Yet, I also believe there is something sinister in the words "he will rule over you." As this is a result of the fall it seems to me most reasonable to interpret this as a desire on the part of the man for a kind of despotic or tyrannical rule where he keeps the little woman under his thumb.
And I believe that this becomes a paradigm for relationships in general - people are always looking for ways to get an advantage over one another.
So this seems to me to be the main problem in discussions of the oppression of women. It's not the ecclesiastical structure that causes women to be oppressed, or other cultural things. It is that our innate sinfulness causes us all to desire to gain an advantage over others. This desire can corrupt any ecclesiastical structure, and it corrupts all social relationships.
The answer to this then, is not for women to seek greater power, rather it is for all of us, men and women, to repent of the power paradigm in relationships.
In a comment on yesterday's post, Peter Epps did a bit of exegesis on Ephesians 5 and said this:
husbands, already commanded to submit to all other believers, which would include their wives, are also commanded to love them in a very particular way: that of Christ; and the mode of Christ's love Paul intends is particularly described, not in terms of *power over* but in terms of *sacrifice for* the beloved. The particular, special duty of Christian husbands is to be the first to sacrifice their interests in favor of those of others. Lead? Yes. Lead in submission, not by demanding it, but by *DOING* it.

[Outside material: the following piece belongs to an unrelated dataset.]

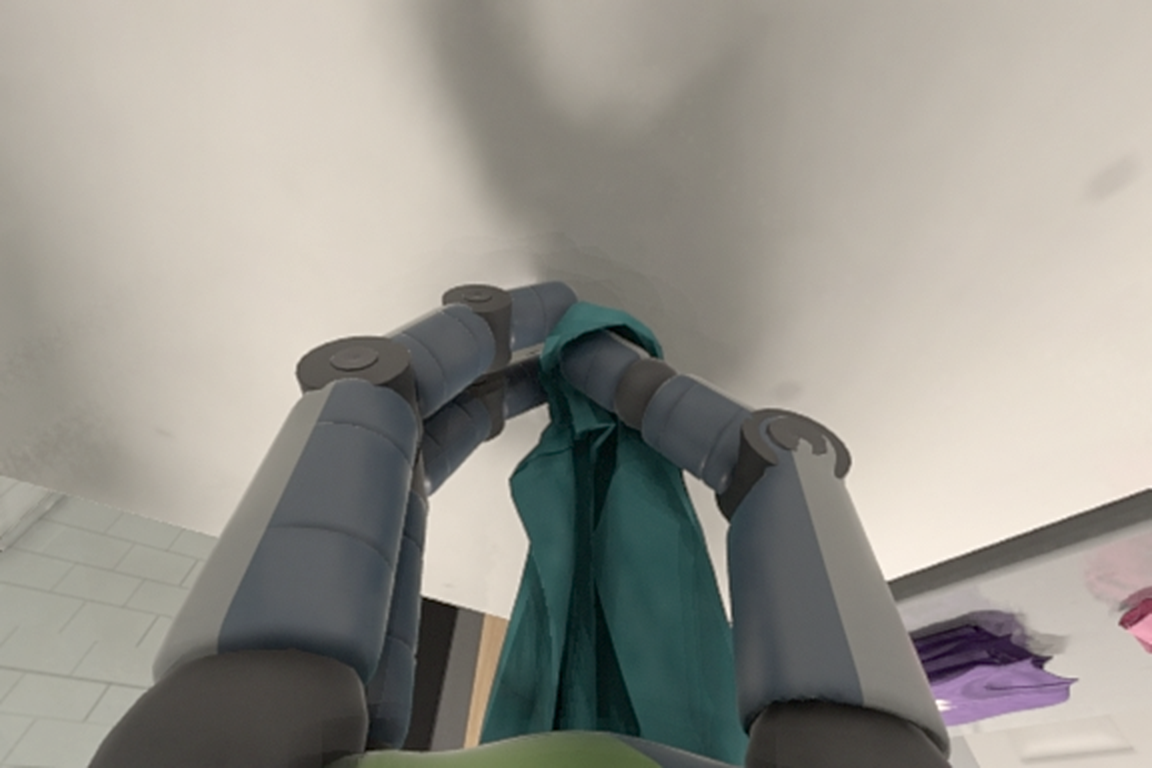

Getting back to Rhett's post I will again say that I believe the Bible authorizes male headship in the family, and that women are prohibited from serving as teaching elders. These familial and ecclesiastical structures, in and of themselves are not oppressive structures, but they can become they, like anything else, can become the staging grounds for oppression and all kinds of evil.
Not that any of this resolves anything in particular but I think it helps zero in on the real issues at stake so they can be better addressed.